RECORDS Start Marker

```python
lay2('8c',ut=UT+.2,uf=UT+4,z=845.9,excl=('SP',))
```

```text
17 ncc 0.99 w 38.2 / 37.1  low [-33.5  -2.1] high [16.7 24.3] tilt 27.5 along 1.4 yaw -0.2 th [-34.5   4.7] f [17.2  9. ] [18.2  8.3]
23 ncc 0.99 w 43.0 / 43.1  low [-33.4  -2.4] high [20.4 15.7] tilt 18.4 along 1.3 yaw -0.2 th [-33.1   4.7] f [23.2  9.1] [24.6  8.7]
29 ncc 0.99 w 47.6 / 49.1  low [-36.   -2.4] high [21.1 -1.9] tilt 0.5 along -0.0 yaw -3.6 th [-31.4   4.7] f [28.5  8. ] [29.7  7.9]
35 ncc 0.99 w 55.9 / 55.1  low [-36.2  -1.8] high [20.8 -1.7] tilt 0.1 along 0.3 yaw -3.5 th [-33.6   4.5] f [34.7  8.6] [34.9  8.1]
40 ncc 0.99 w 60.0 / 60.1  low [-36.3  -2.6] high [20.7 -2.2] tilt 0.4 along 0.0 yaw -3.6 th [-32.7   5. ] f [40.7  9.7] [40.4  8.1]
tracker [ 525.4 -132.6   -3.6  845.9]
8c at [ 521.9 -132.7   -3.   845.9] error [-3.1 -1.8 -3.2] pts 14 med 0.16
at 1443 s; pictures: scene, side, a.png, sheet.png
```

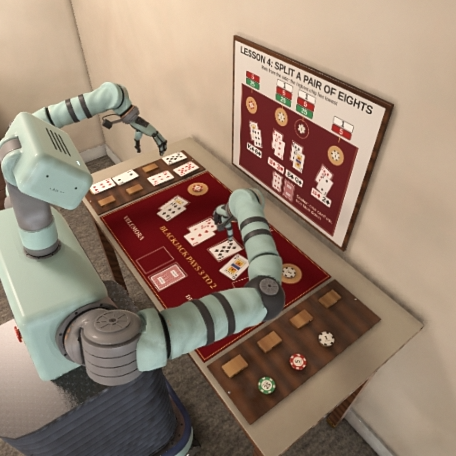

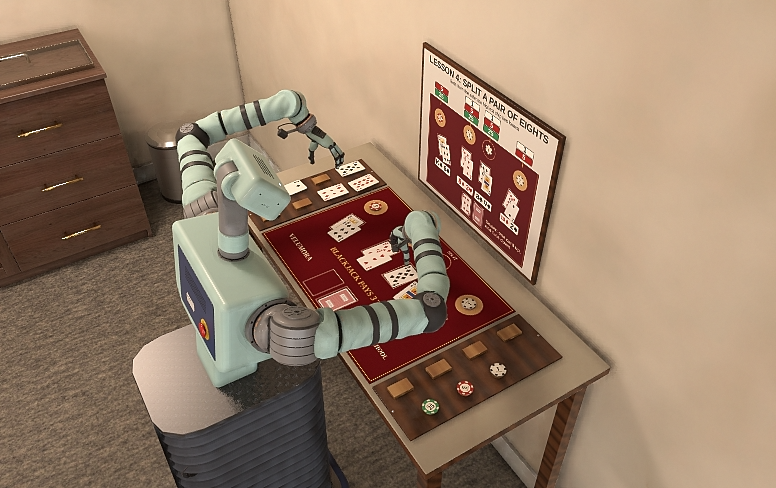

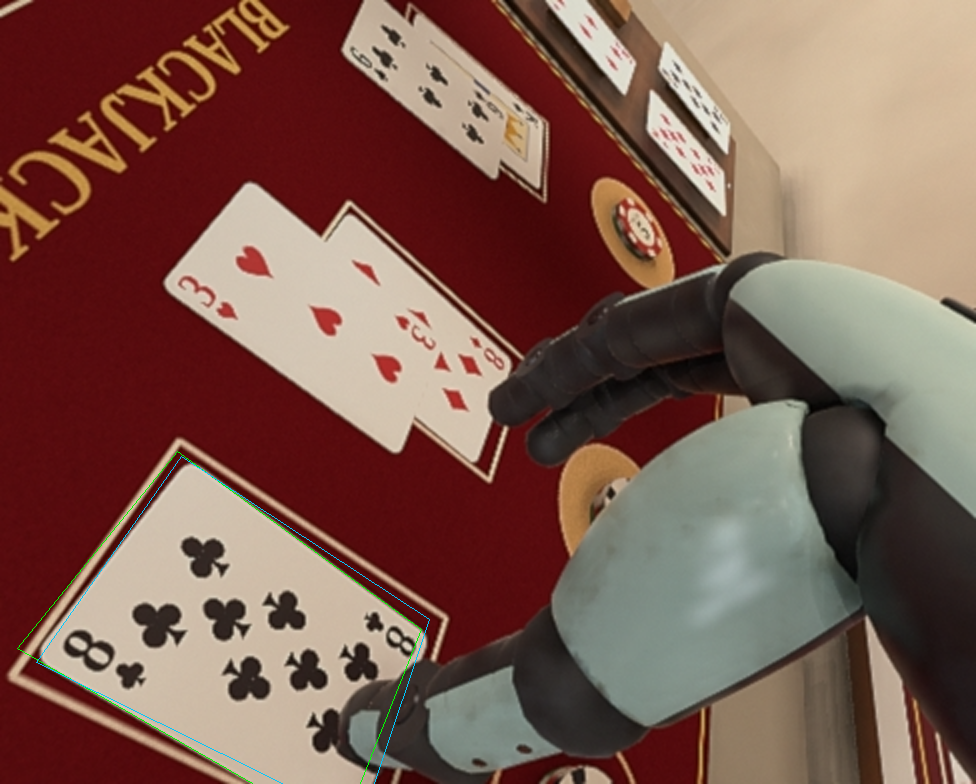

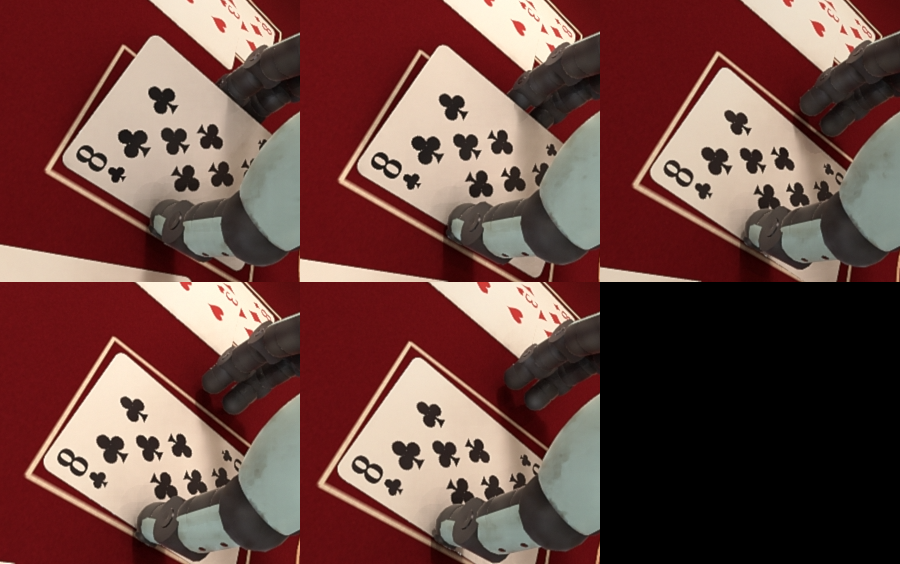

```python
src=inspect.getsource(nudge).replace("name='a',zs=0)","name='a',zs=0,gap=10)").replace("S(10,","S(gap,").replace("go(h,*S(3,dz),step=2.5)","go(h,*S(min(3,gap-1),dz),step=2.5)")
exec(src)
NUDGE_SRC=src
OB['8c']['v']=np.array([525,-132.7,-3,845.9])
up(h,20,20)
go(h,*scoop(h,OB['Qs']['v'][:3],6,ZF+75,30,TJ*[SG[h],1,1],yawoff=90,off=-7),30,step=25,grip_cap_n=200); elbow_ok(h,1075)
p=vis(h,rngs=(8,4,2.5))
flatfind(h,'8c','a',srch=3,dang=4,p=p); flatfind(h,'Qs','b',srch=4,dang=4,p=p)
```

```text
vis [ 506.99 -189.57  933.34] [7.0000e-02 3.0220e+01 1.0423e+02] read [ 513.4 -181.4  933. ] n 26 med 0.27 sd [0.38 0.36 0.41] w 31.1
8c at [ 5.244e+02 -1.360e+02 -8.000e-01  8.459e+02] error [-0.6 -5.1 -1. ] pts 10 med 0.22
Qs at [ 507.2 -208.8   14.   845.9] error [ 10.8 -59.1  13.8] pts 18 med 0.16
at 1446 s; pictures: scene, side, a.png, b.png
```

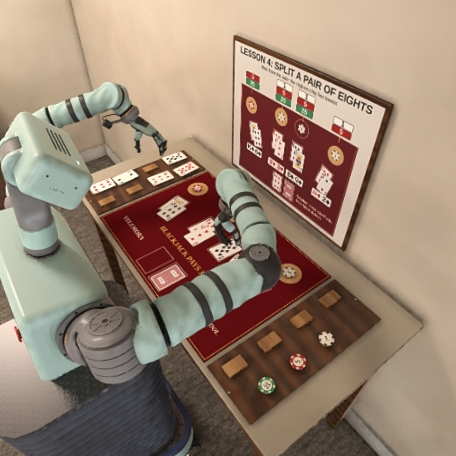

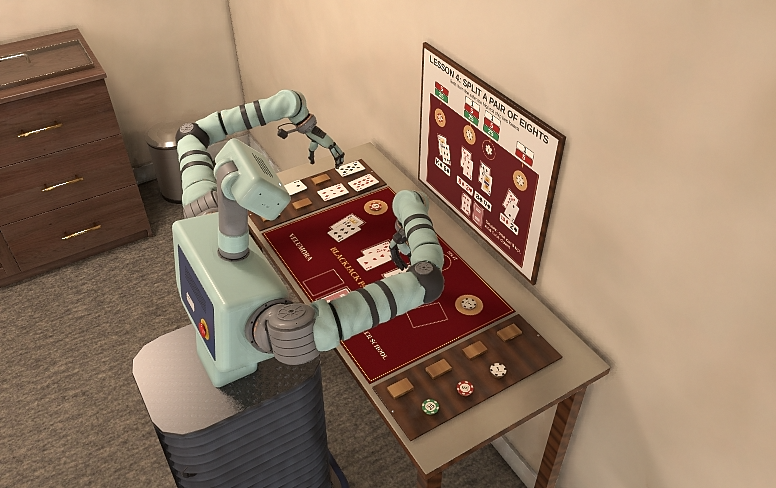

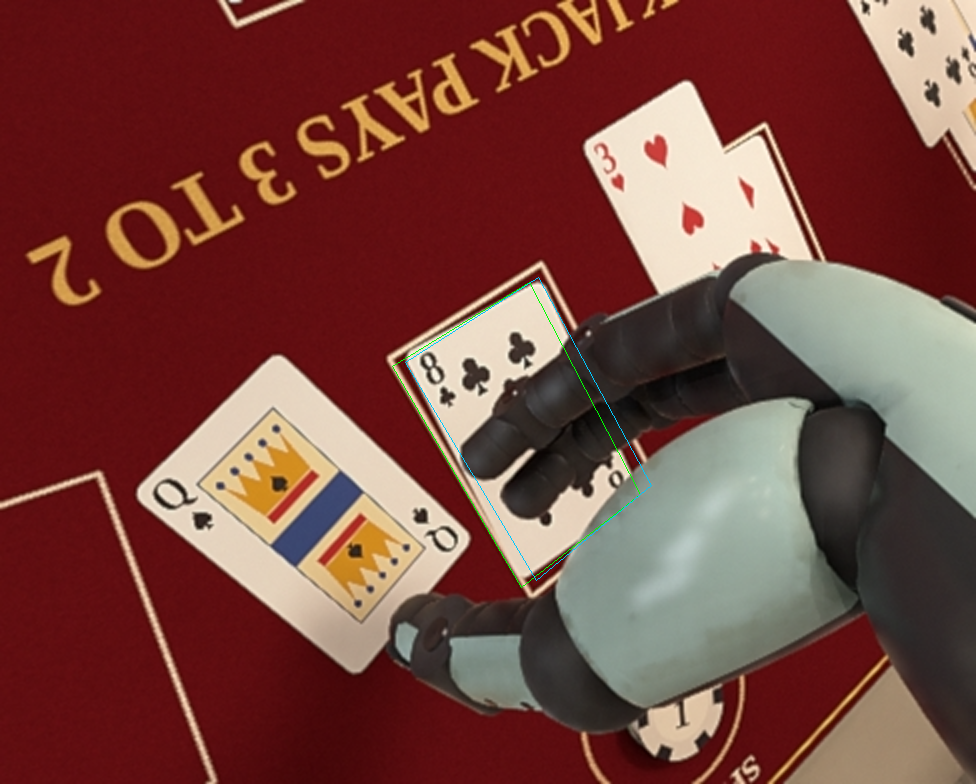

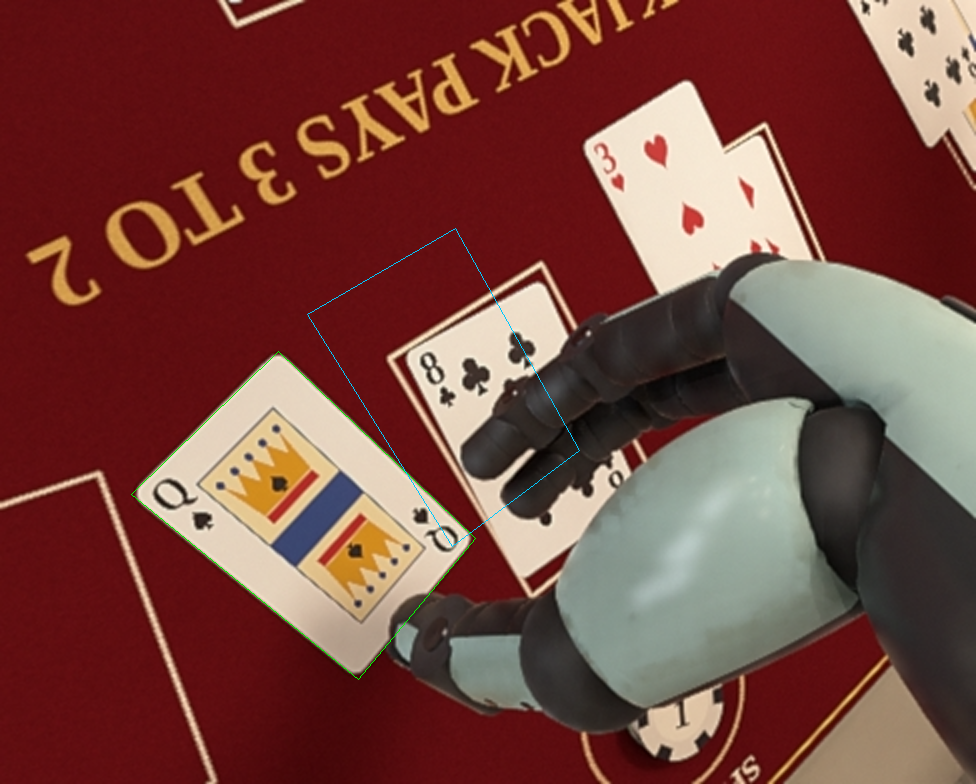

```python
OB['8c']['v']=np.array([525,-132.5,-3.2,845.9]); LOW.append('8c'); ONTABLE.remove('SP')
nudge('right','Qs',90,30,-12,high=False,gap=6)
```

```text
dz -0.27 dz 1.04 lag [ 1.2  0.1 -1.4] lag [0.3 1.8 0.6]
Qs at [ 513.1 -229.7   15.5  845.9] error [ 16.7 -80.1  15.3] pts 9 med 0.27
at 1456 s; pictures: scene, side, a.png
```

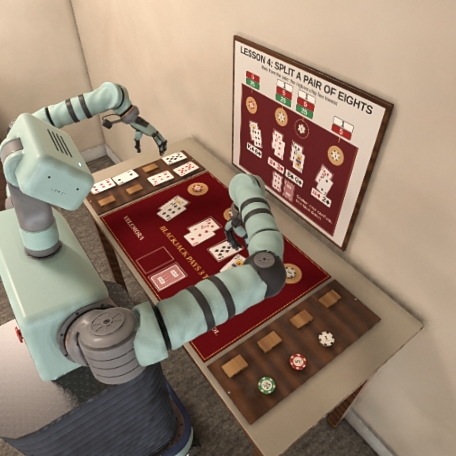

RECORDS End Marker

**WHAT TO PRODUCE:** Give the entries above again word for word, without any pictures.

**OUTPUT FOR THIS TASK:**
```python
lay2('8c',ut=UT+.2,uf=UT+4,z=845.9,excl=('SP',))
```

```text
17 ncc 0.99 w 38.2 / 37.1  low [-33.5  -2.1] high [16.7 24.3] tilt 27.5 along 1.4 yaw -0.2 th [-34.5   4.7] f [17.2  9. ] [18.2  8.3]
23 ncc 0.99 w 43.0 / 43.1  low [-33.4  -2.4] high [20.4 15.7] tilt 18.4 along 1.3 yaw -0.2 th [-33.1   4.7] f [23.2  9.1] [24.6  8.7]
29 ncc 0.99 w 47.6 / 49.1  low [-36.   -2.4] high [21.1 -1.9] tilt 0.5 along -0.0 yaw -3.6 th [-31.4   4.7] f [28.5  8. ] [29.7  7.9]
35 ncc 0.99 w 55.9 / 55.1  low [-36.2  -1.8] high [20.8 -1.7] tilt 0.1 along 0.3 yaw -3.5 th [-33.6   4.5] f [34.7  8.6] [34.9  8.1]
40 ncc 0.99 w 60.0 / 60.1  low [-36.3  -2.6] high [20.7 -2.2] tilt 0.4 along 0.0 yaw -3.6 th [-32.7   5. ] f [40.7  9.7] [40.4  8.1]
tracker [ 525.4 -132.6   -3.6  845.9]
8c at [ 521.9 -132.7   -3.   845.9] error [-3.1 -1.8 -3.2] pts 14 med 0.16
at 1443 s; pictures: scene, side, a.png, sheet.png
```





```python
src=inspect.getsource(nudge).replace("name='a',zs=0)","name='a',zs=0,gap=10)").replace("S(10,","S(gap,").replace("go(h,*S(3,dz),step=2.5)","go(h,*S(min(3,gap-1),dz),step=2.5)")
exec(src)
NUDGE_SRC=src
OB['8c']['v']=np.array([525,-132.7,-3,845.9])
up(h,20,20)
go(h,*scoop(h,OB['Qs']['v'][:3],6,ZF+75,30,TJ*[SG[h],1,1],yawoff=90,off=-7),30,step=25,grip_cap_n=200); elbow_ok(h,1075)
p=vis(h,rngs=(8,4,2.5))
flatfind(h,'8c','a',srch=3,dang=4,p=p); flatfind(h,'Qs','b',srch=4,dang=4,p=p)
```

```text
vis [ 506.99 -189.57  933.34] [7.0000e-02 3.0220e+01 1.0423e+02] read [ 513.4 -181.4  933. ] n 26 med 0.27 sd [0.38 0.36 0.41] w 31.1
8c at [ 5.244e+02 -1.360e+02 -8.000e-01  8.459e+02] error [-0.6 -5.1 -1. ] pts 10 med 0.22
Qs at [ 507.2 -208.8   14.   845.9] error [ 10.8 -59.1  13.8] pts 18 med 0.16
at 1446 s; pictures: scene, side, a.png, b.png
```





```python
OB['8c']['v']=np.array([525,-132.5,-3.2,845.9]); LOW.append('8c'); ONTABLE.remove('SP')
nudge('right','Qs',90,30,-12,high=False,gap=6)
```

```text
dz -0.27 dz 1.04 lag [ 1.2  0.1 -1.4] lag [0.3 1.8 0.6]
Qs at [ 513.1 -229.7   15.5  845.9] error [ 16.7 -80.1  15.3] pts 9 med 0.27
at 1456 s; pictures: scene, side, a.png
```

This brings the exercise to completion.